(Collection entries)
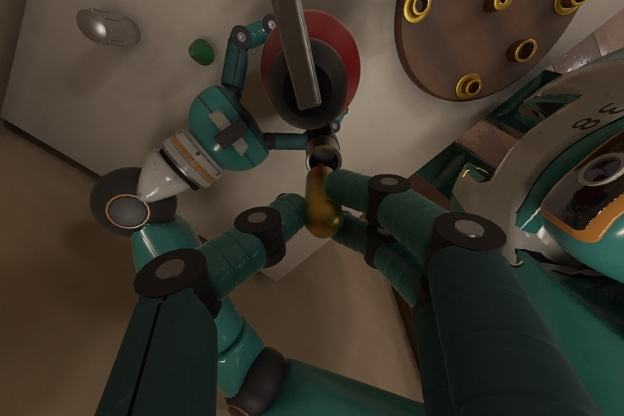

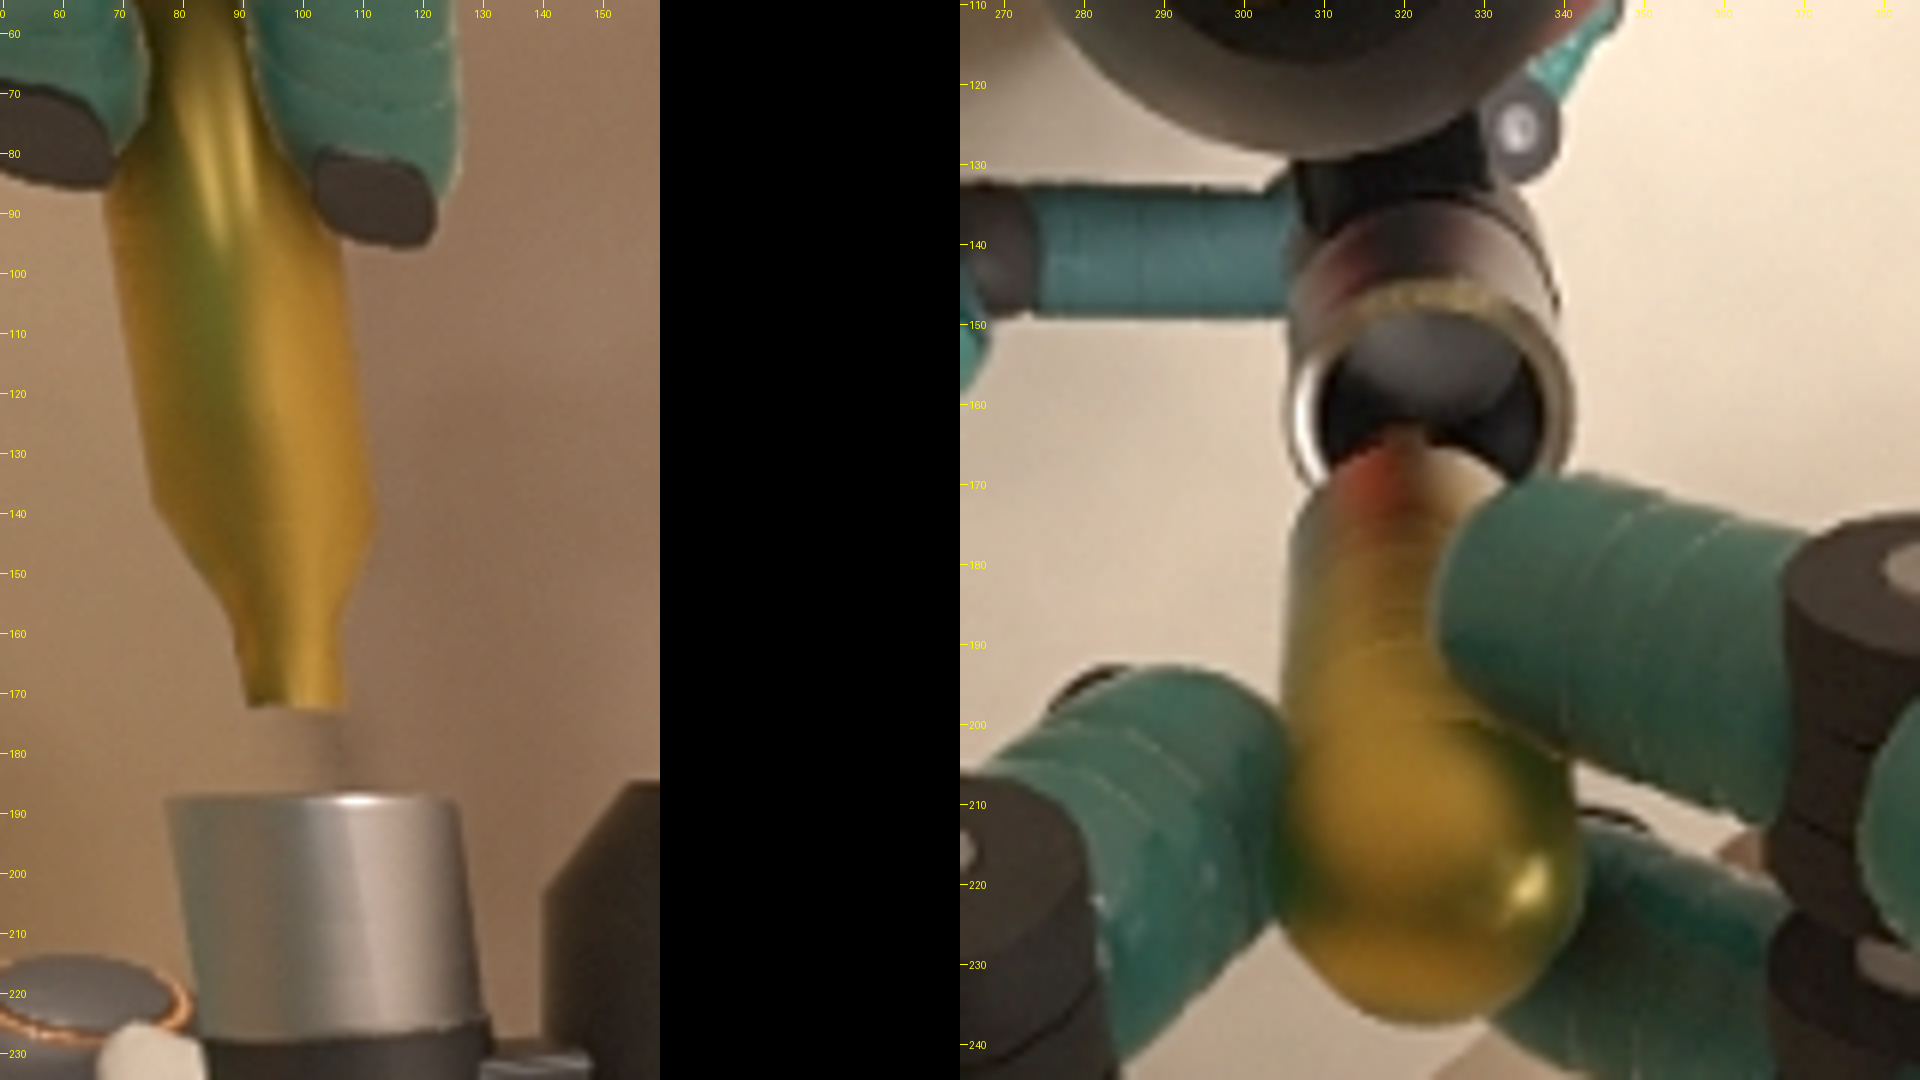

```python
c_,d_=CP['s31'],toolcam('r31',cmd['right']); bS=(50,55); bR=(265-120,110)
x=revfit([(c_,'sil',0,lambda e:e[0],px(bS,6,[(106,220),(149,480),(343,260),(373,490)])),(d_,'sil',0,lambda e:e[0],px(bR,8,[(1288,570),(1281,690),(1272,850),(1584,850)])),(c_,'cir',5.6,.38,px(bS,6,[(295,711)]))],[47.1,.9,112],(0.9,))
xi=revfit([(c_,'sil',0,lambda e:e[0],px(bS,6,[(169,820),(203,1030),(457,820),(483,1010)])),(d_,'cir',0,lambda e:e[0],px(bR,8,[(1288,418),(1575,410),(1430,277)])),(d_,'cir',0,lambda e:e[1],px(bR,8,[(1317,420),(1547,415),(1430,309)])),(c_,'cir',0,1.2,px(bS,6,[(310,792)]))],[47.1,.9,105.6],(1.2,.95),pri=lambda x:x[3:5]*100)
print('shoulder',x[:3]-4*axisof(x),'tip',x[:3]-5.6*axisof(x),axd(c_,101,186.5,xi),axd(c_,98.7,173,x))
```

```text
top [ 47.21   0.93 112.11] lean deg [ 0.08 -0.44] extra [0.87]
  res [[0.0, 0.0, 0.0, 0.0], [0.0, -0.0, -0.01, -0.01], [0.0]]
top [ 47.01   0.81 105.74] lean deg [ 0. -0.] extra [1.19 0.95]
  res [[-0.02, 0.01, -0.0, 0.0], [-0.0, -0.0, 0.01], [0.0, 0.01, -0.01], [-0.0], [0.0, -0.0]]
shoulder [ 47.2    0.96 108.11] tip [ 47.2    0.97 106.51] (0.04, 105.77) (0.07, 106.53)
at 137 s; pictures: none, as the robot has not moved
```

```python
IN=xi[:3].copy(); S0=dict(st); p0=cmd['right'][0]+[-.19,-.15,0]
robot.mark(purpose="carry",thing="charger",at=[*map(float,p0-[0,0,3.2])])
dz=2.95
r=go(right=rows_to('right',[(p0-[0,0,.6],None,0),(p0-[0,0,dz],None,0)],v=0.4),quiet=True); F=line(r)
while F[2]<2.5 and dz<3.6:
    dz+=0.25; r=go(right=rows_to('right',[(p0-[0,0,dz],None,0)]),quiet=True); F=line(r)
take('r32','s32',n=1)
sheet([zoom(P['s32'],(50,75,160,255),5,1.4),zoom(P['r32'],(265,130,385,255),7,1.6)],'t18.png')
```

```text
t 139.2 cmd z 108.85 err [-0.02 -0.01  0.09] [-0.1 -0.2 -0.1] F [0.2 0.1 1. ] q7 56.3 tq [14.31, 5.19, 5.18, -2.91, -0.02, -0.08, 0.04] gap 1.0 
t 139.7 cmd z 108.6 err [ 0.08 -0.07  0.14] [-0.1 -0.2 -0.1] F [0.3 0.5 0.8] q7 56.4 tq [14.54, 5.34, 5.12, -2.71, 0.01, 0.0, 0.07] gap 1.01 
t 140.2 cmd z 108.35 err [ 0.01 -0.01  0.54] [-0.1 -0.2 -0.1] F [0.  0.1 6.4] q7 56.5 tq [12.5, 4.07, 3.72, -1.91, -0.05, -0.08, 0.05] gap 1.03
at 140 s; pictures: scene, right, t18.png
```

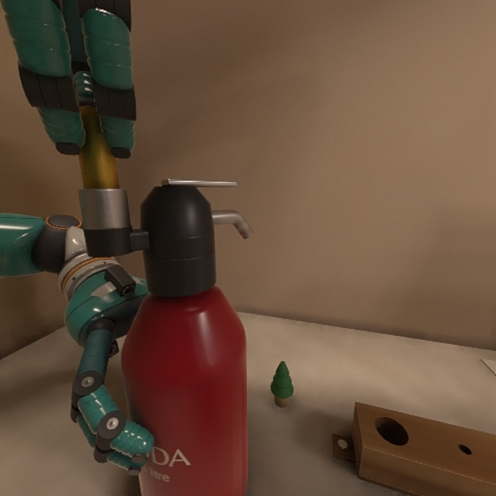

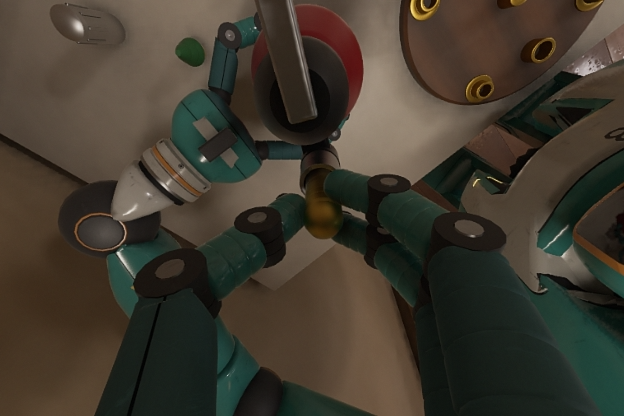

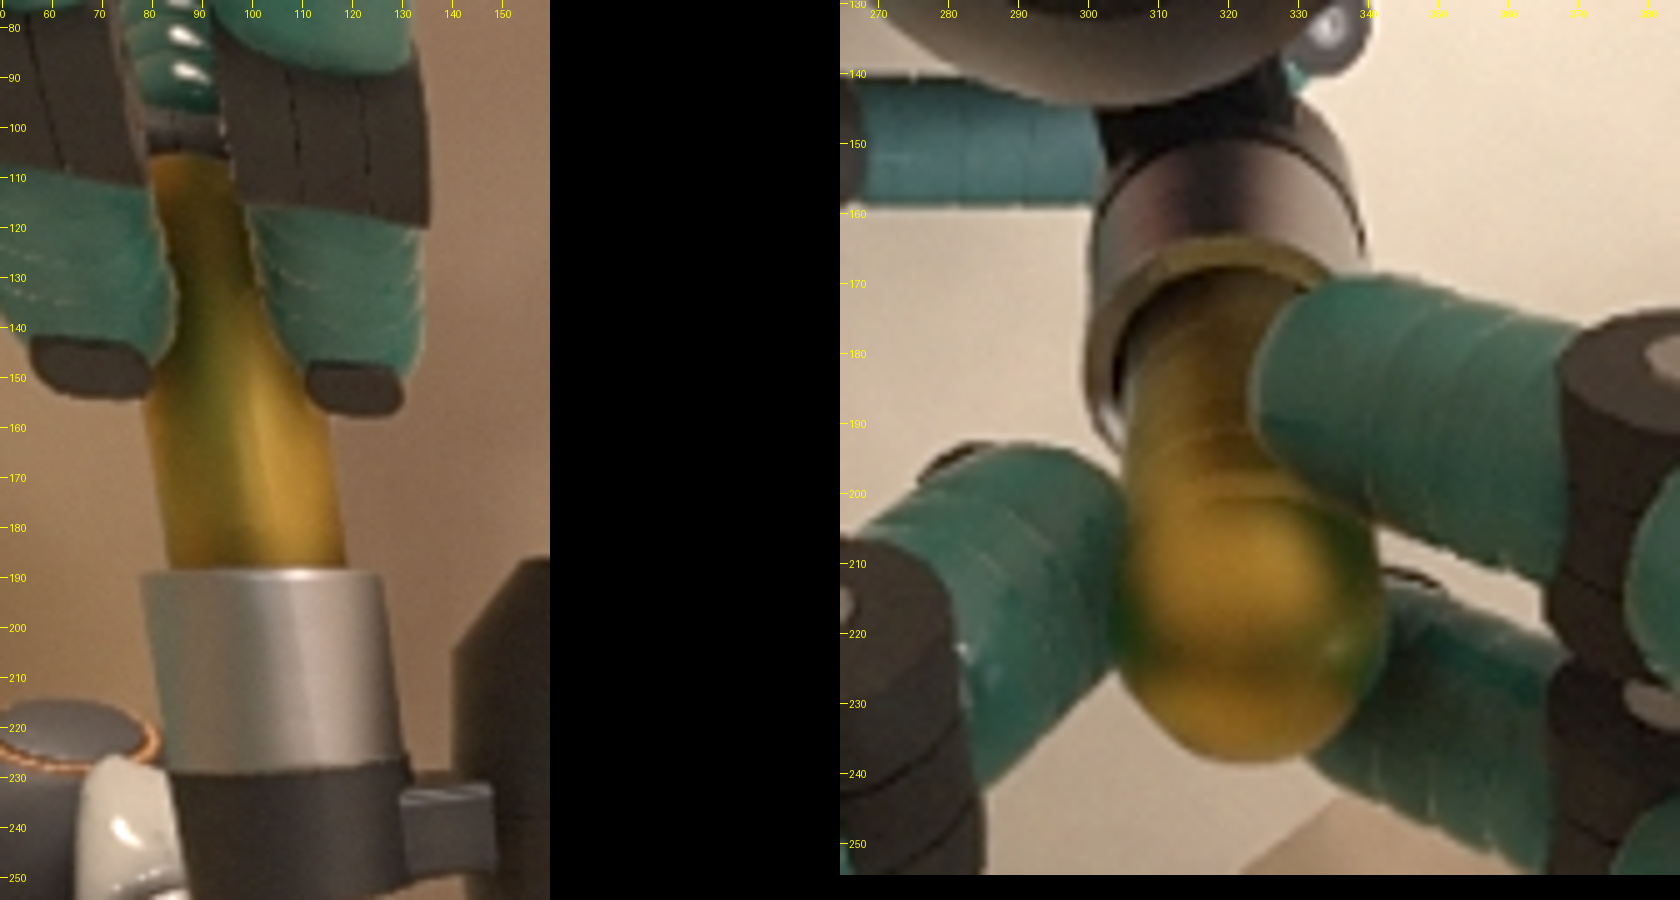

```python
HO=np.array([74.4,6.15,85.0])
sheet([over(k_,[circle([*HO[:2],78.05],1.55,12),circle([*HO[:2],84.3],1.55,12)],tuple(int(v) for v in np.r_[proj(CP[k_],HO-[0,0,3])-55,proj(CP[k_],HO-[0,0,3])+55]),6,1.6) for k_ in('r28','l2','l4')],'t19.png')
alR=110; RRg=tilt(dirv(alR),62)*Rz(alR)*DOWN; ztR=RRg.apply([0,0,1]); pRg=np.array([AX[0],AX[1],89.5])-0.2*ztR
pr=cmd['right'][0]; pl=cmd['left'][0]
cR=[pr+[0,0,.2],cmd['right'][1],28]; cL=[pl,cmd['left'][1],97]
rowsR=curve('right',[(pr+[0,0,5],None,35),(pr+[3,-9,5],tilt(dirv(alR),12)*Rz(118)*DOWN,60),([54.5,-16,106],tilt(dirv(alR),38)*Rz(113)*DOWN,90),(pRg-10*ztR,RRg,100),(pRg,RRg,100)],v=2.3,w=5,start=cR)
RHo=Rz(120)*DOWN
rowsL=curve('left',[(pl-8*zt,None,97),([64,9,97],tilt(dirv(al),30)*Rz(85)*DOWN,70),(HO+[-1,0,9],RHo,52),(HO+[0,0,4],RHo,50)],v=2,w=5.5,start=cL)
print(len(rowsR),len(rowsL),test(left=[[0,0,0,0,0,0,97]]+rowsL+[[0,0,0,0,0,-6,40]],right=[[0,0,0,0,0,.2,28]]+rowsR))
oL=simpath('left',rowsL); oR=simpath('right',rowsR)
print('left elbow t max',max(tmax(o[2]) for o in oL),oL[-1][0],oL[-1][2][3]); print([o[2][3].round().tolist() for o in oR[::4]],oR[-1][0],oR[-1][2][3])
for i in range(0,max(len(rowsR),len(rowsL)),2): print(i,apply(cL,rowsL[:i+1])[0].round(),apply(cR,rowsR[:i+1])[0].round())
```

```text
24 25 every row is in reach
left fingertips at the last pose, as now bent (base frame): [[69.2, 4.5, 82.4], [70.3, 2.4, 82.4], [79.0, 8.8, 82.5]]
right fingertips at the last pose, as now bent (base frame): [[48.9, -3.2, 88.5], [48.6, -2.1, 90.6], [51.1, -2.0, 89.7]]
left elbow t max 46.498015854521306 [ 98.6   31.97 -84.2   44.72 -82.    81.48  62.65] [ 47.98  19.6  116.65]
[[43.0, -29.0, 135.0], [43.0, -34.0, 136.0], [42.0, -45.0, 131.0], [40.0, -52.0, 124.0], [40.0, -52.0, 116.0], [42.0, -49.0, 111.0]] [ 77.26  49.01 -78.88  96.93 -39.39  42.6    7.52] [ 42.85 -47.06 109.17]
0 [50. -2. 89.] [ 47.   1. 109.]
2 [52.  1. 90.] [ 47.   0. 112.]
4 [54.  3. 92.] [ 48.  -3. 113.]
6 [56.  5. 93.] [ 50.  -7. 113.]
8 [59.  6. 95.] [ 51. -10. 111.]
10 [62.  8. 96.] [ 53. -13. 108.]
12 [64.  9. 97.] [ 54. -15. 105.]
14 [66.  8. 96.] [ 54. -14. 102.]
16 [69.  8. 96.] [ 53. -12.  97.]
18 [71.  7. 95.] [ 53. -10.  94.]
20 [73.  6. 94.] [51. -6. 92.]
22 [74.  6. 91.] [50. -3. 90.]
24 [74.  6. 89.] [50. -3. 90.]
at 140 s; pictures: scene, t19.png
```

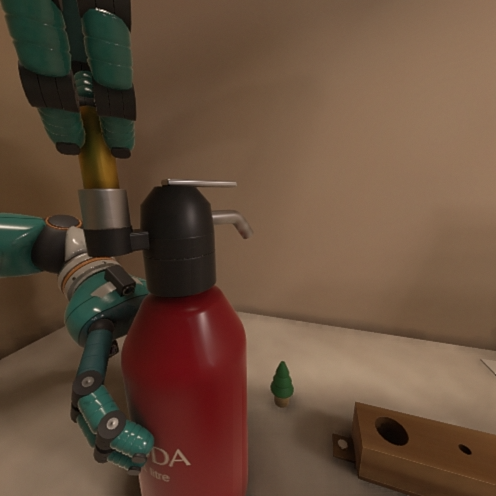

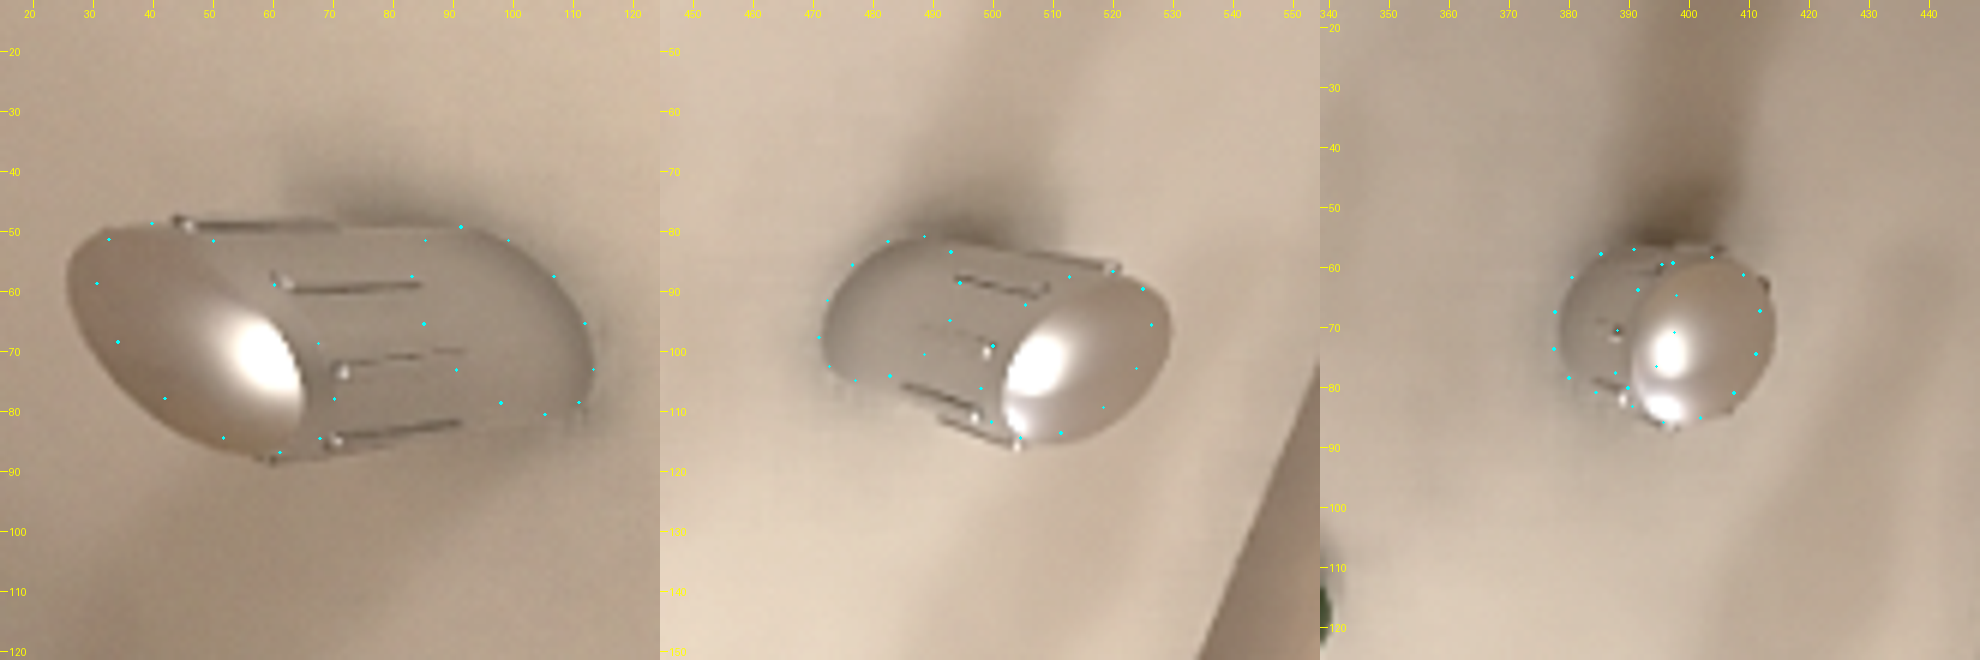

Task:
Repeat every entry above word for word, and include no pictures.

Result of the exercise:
```python
c_,d_=CP['s31'],toolcam('r31',cmd['right']); bS=(50,55); bR=(265-120,110)
x=revfit([(c_,'sil',0,lambda e:e[0],px(bS,6,[(106,220),(149,480),(343,260),(373,490)])),(d_,'sil',0,lambda e:e[0],px(bR,8,[(1288,570),(1281,690),(1272,850),(1584,850)])),(c_,'cir',5.6,.38,px(bS,6,[(295,711)]))],[47.1,.9,112],(0.9,))
xi=revfit([(c_,'sil',0,lambda e:e[0],px(bS,6,[(169,820),(203,1030),(457,820),(483,1010)])),(d_,'cir',0,lambda e:e[0],px(bR,8,[(1288,418),(1575,410),(1430,277)])),(d_,'cir',0,lambda e:e[1],px(bR,8,[(1317,420),(1547,415),(1430,309)])),(c_,'cir',0,1.2,px(bS,6,[(310,792)]))],[47.1,.9,105.6],(1.2,.95),pri=lambda x:x[3:5]*100)
print('shoulder',x[:3]-4*axisof(x),'tip',x[:3]-5.6*axisof(x),axd(c_,101,186.5,xi),axd(c_,98.7,173,x))
```

```text
top [ 47.21   0.93 112.11] lean deg [ 0.08 -0.44] extra [0.87]
  res [[0.0, 0.0, 0.0, 0.0], [0.0, -0.0, -0.01, -0.01], [0.0]]
top [ 47.01   0.81 105.74] lean deg [ 0. -0.] extra [1.19 0.95]
  res [[-0.02, 0.01, -0.0, 0.0], [-0.0, -0.0, 0.01], [0.0, 0.01, -0.01], [-0.0], [0.0, -0.0]]
shoulder [ 47.2    0.96 108.11] tip [ 47.2    0.97 106.51] (0.04, 105.77) (0.07, 106.53)
at 137 s; pictures: none, as the robot has not moved
```

```python
IN=xi[:3].copy(); S0=dict(st); p0=cmd['right'][0]+[-.19,-.15,0]
robot.mark(purpose="carry",thing="charger",at=[*map(float,p0-[0,0,3.2])])
dz=2.95
r=go(right=rows_to('right',[(p0-[0,0,.6],None,0),(p0-[0,0,dz],None,0)],v=0.4),quiet=True); F=line(r)
while F[2]<2.5 and dz<3.6:
    dz+=0.25; r=go(right=rows_to('right',[(p0-[0,0,dz],None,0)]),quiet=True); F=line(r)
take('r32','s32',n=1)
sheet([zoom(P['s32'],(50,75,160,255),5,1.4),zoom(P['r32'],(265,130,385,255),7,1.6)],'t18.png')
```

```text
t 139.2 cmd z 108.85 err [-0.02 -0.01  0.09] [-0.1 -0.2 -0.1] F [0.2 0.1 1. ] q7 56.3 tq [14.31, 5.19, 5.18, -2.91, -0.02, -0.08, 0.04] gap 1.0 
t 139.7 cmd z 108.6 err [ 0.08 -0.07  0.14] [-0.1 -0.2 -0.1] F [0.3 0.5 0.8] q7 56.4 tq [14.54, 5.34, 5.12, -2.71, 0.01, 0.0, 0.07] gap 1.01 
t 140.2 cmd z 108.35 err [ 0.01 -0.01  0.54] [-0.1 -0.2 -0.1] F [0.  0.1 6.4] q7 56.5 tq [12.5, 4.07, 3.72, -1.91, -0.05, -0.08, 0.05] gap 1.03
at 140 s; pictures: scene, right, t18.png
```




```python
HO=np.array([74.4,6.15,85.0])
sheet([over(k_,[circle([*HO[:2],78.05],1.55,12),circle([*HO[:2],84.3],1.55,12)],tuple(int(v) for v in np.r_[proj(CP[k_],HO-[0,0,3])-55,proj(CP[k_],HO-[0,0,3])+55]),6,1.6) for k_ in('r28','l2','l4')],'t19.png')
alR=110; RRg=tilt(dirv(alR),62)*Rz(alR)*DOWN; ztR=RRg.apply([0,0,1]); pRg=np.array([AX[0],AX[1],89.5])-0.2*ztR
pr=cmd['right'][0]; pl=cmd['left'][0]
cR=[pr+[0,0,.2],cmd['right'][1],28]; cL=[pl,cmd['left'][1],97]
rowsR=curve('right',[(pr+[0,0,5],None,35),(pr+[3,-9,5],tilt(dirv(alR),12)*Rz(118)*DOWN,60),([54.5,-16,106],tilt(dirv(alR),38)*Rz(113)*DOWN,90),(pRg-10*ztR,RRg,100),(pRg,RRg,100)],v=2.3,w=5,start=cR)
RHo=Rz(120)*DOWN
rowsL=curve('left',[(pl-8*zt,None,97),([64,9,97],tilt(dirv(al),30)*Rz(85)*DOWN,70),(HO+[-1,0,9],RHo,52),(HO+[0,0,4],RHo,50)],v=2,w=5.5,start=cL)
print(len(rowsR),len(rowsL),test(left=[[0,0,0,0,0,0,97]]+rowsL+[[0,0,0,0,0,-6,40]],right=[[0,0,0,0,0,.2,28]]+rowsR))
oL=simpath('left',rowsL); oR=simpath('right',rowsR)
print('left elbow t max',max(tmax(o[2]) for o in oL),oL[-1][0],oL[-1][2][3]); print([o[2][3].round().tolist() for o in oR[::4]],oR[-1][0],oR[-1][2][3])
for i in range(0,max(len(rowsR),len(rowsL)),2): print(i,apply(cL,rowsL[:i+1])[0].round(),apply(cR,rowsR[:i+1])[0].round())
```

```text
24 25 every row is in reach
left fingertips at the last pose, as now bent (base frame): [[69.2, 4.5, 82.4], [70.3, 2.4, 82.4], [79.0, 8.8, 82.5]]
right fingertips at the last pose, as now bent (base frame): [[48.9, -3.2, 88.5], [48.6, -2.1, 90.6], [51.1, -2.0, 89.7]]
left elbow t max 46.498015854521306 [ 98.6   31.97 -84.2   44.72 -82.    81.48  62.65] [ 47.98  19.6  116.65]
[[43.0, -29.0, 135.0], [43.0, -34.0, 136.0], [42.0, -45.0, 131.0], [40.0, -52.0, 124.0], [40.0, -52.0, 116.0], [42.0, -49.0, 111.0]] [ 77.26  49.01 -78.88  96.93 -39.39  42.6    7.52] [ 42.85 -47.06 109.17]
0 [50. -2. 89.] [ 47.   1. 109.]
2 [52.  1. 90.] [ 47.   0. 112.]
4 [54.  3. 92.] [ 48.  -3. 113.]
6 [56.  5. 93.] [ 50.  -7. 113.]
8 [59.  6. 95.] [ 51. -10. 111.]
10 [62.  8. 96.] [ 53. -13. 108.]
12 [64.  9. 97.] [ 54. -15. 105.]
14 [66.  8. 96.] [ 54. -14. 102.]
16 [69.  8. 96.] [ 53. -12.  97.]
18 [71.  7. 95.] [ 53. -10.  94.]
20 [73.  6. 94.] [51. -6. 92.]
22 [74.  6. 91.] [50. -3. 90.]
24 [74.  6. 89.] [50. -3. 90.]
at 140 s; pictures: scene, t19.png
```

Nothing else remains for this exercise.